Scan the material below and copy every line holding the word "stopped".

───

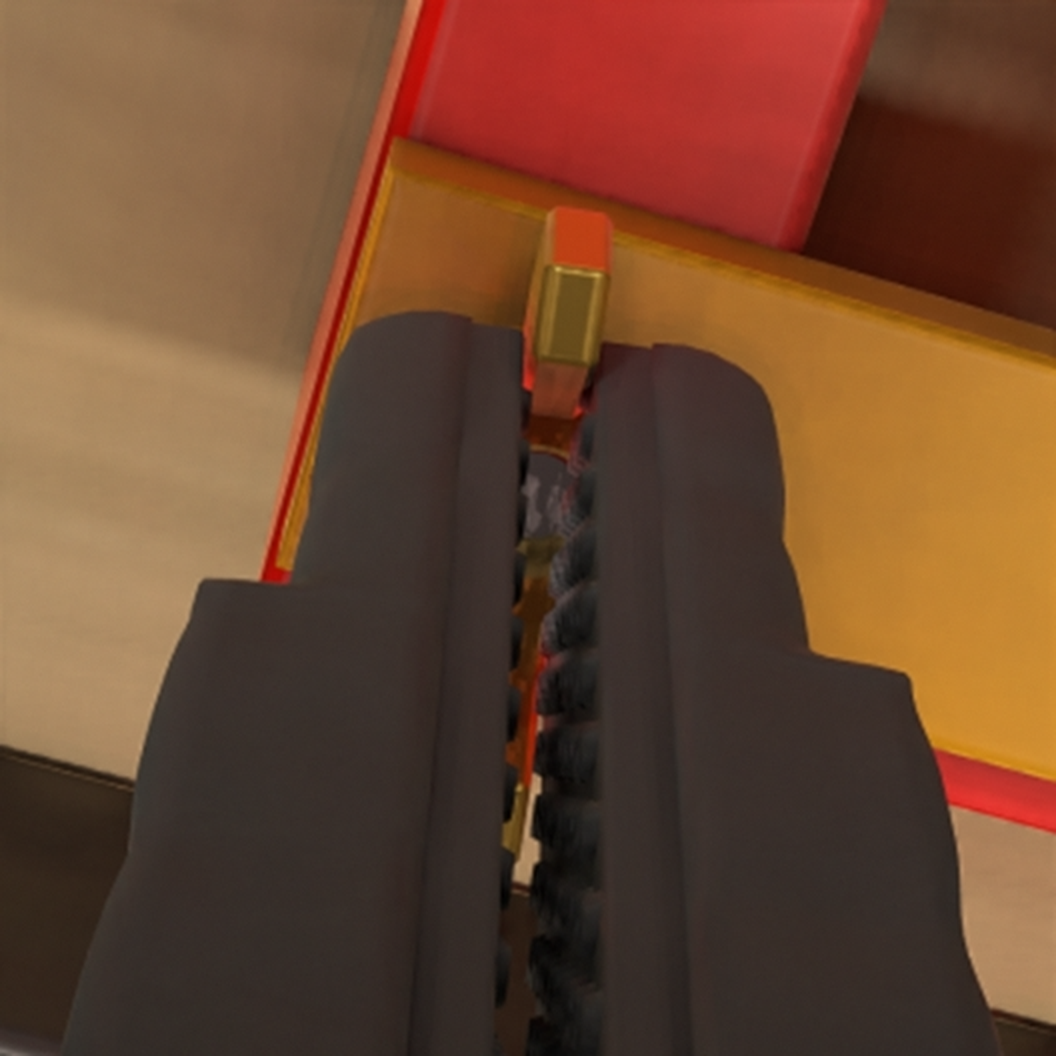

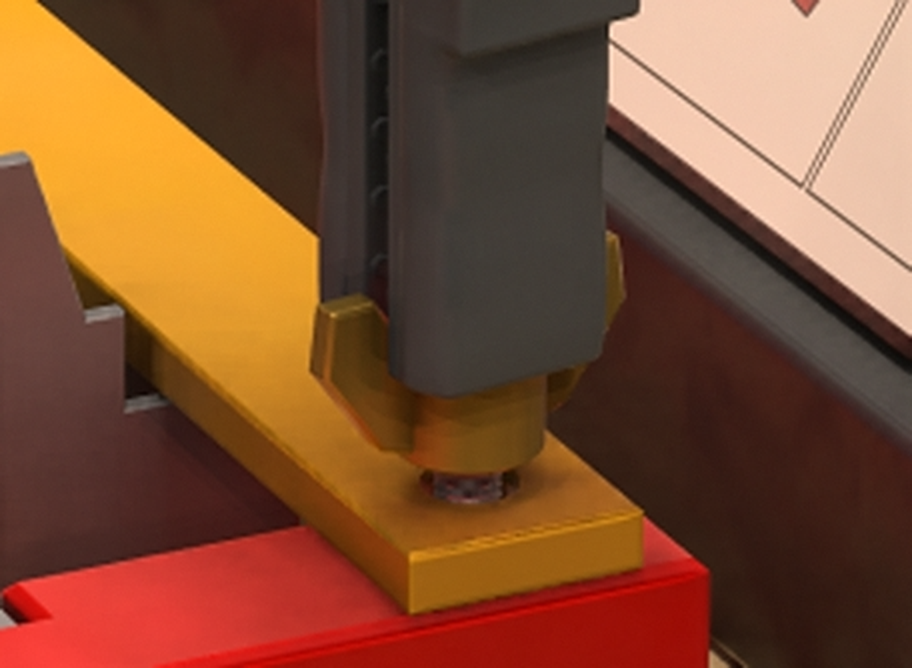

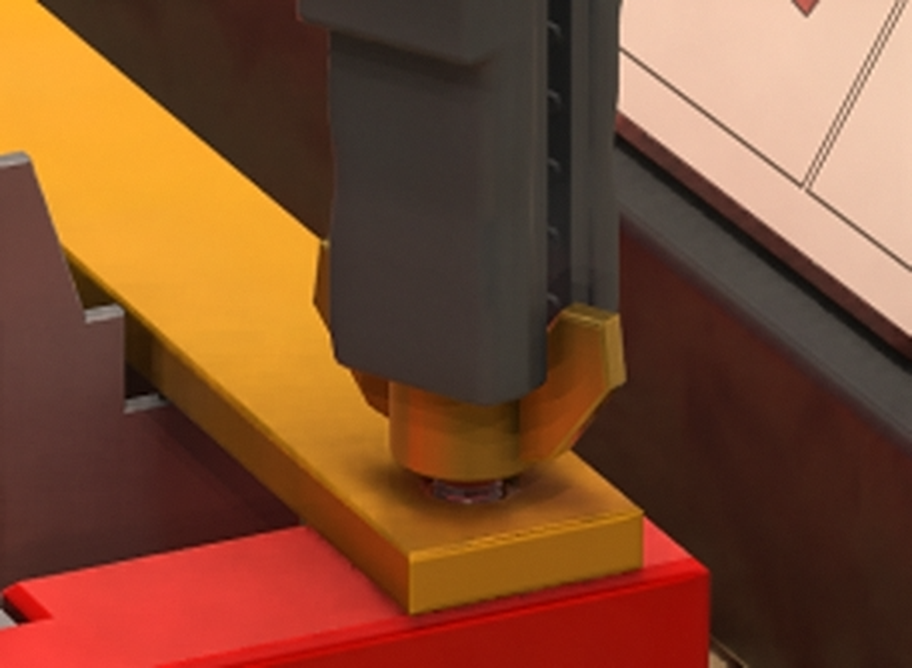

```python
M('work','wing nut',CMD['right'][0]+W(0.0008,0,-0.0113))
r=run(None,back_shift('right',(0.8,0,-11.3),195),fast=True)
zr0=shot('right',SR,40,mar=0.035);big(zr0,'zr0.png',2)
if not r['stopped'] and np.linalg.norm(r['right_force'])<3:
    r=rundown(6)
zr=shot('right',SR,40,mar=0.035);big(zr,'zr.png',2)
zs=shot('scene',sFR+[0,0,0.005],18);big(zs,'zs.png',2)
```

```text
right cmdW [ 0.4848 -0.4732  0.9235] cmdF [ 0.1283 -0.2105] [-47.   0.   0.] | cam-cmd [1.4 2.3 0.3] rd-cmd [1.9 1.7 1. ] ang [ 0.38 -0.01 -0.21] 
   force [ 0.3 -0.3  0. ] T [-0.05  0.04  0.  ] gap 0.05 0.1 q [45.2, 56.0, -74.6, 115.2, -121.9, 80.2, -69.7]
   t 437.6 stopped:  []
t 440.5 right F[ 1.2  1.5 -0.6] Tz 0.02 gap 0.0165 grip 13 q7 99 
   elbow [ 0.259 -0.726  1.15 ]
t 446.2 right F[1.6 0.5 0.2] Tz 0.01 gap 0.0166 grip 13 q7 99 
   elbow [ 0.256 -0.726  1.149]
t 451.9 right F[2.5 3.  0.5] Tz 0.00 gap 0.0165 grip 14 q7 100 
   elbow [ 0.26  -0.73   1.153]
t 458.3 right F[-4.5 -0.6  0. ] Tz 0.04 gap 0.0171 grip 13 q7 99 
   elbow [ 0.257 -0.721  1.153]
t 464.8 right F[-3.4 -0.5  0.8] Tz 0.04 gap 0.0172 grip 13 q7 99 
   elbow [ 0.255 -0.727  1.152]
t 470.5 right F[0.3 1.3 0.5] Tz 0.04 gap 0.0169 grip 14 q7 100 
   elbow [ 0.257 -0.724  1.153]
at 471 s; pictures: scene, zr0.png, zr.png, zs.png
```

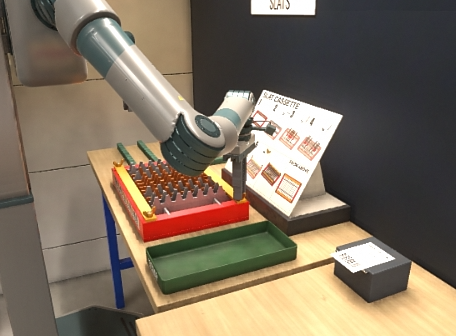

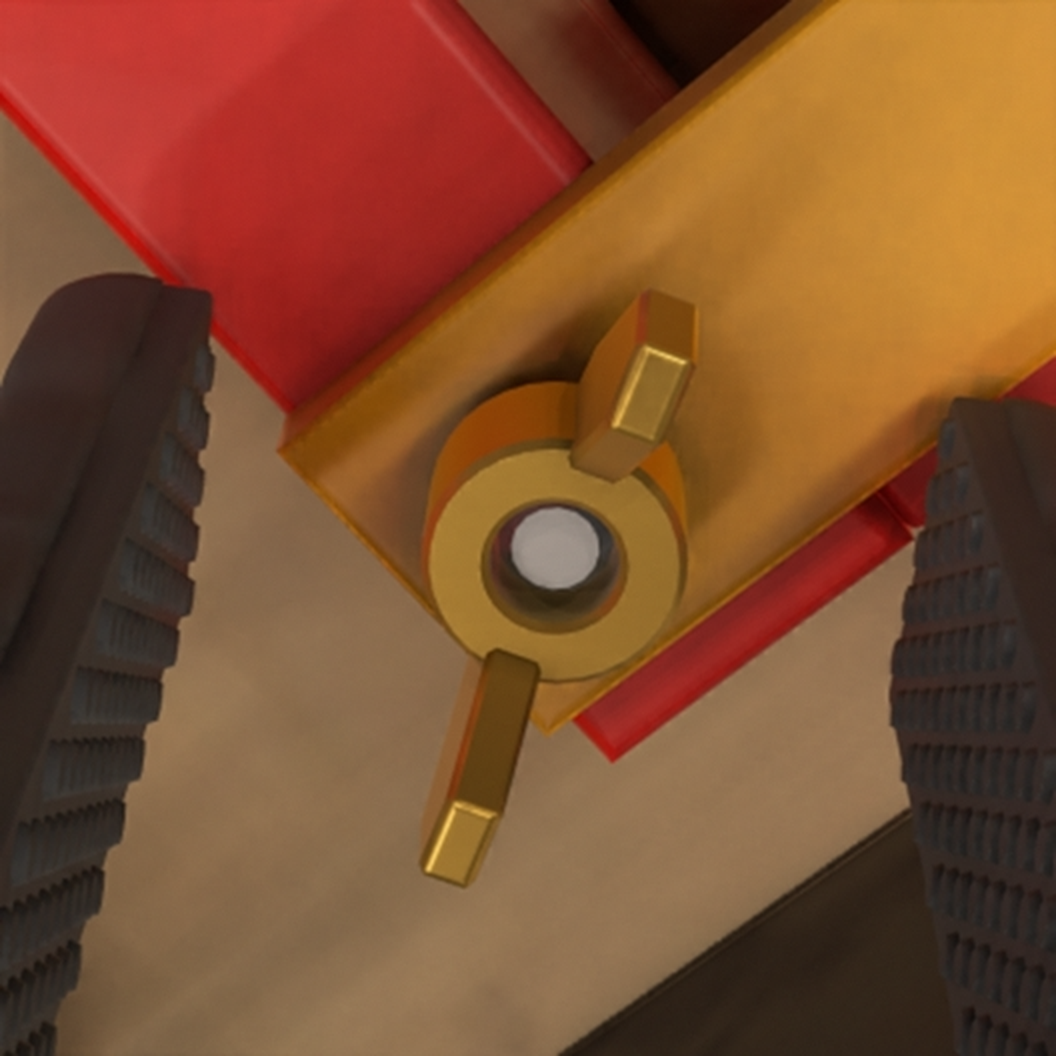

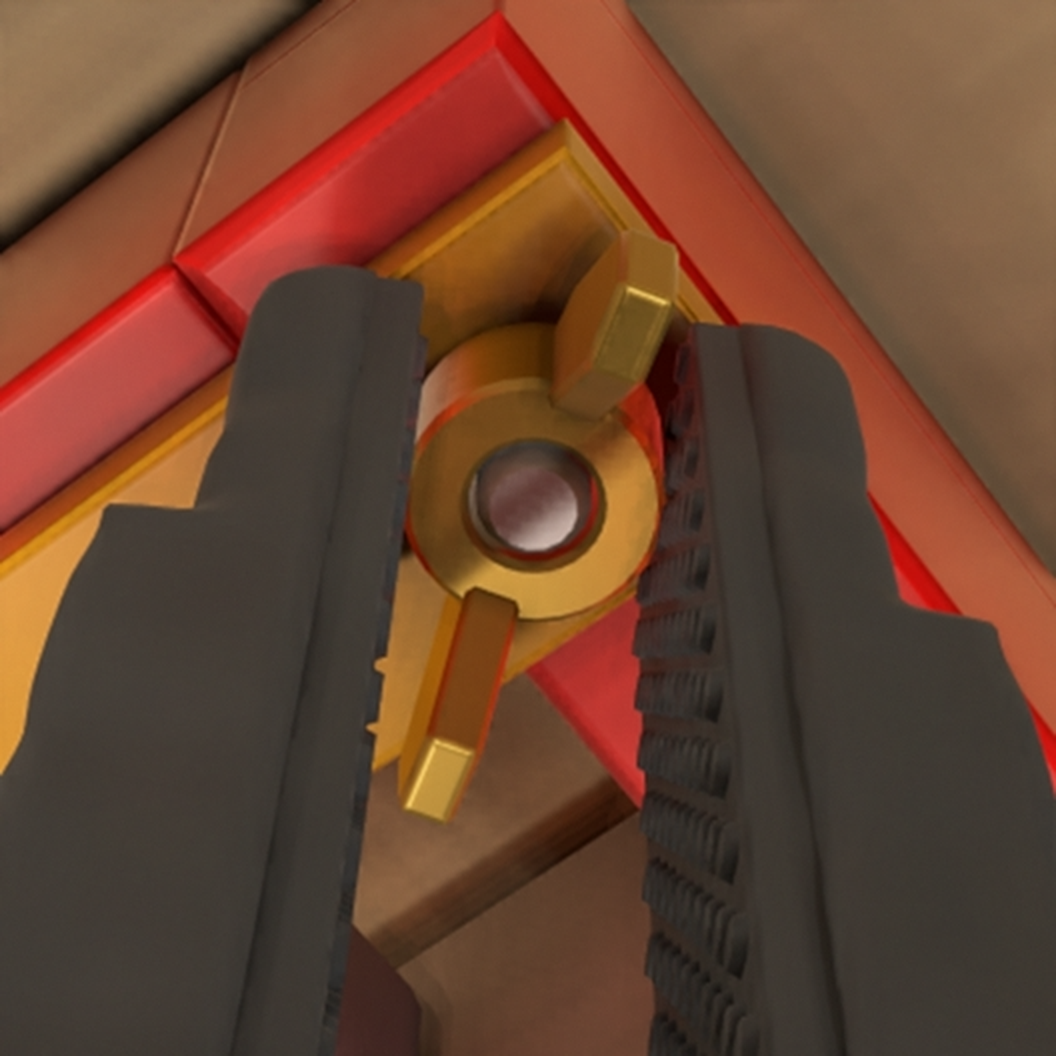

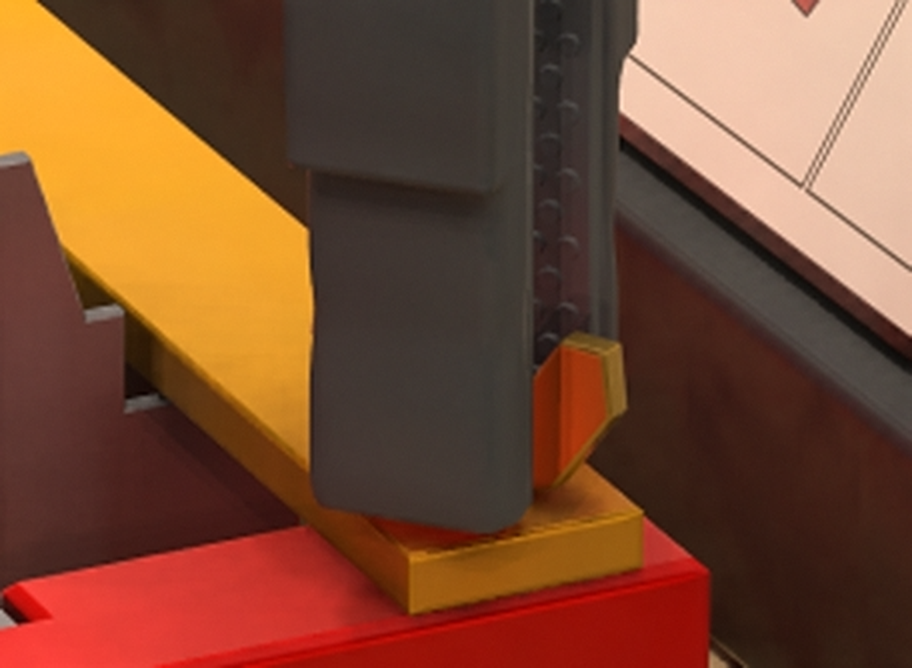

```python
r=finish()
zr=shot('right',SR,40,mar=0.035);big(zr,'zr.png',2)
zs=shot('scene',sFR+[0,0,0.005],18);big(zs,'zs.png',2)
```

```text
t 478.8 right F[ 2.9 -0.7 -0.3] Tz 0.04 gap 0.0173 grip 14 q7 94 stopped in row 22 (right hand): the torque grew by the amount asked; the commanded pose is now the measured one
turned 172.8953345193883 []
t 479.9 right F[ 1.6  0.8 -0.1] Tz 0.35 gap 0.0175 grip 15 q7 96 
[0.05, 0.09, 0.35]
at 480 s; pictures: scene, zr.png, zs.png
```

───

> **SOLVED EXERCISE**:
if not r['stopped'] and np.linalg.norm(r['right_force'])<3:
   t 437.6 stopped:  []
t 478.8 right F[ 2.9 -0.7 -0.3] Tz 0.04 gap 0.0173 grip 14 q7 94 stopped in row 22 (right hand): the torque grew by the amount asked; the commanded pose is now the measured one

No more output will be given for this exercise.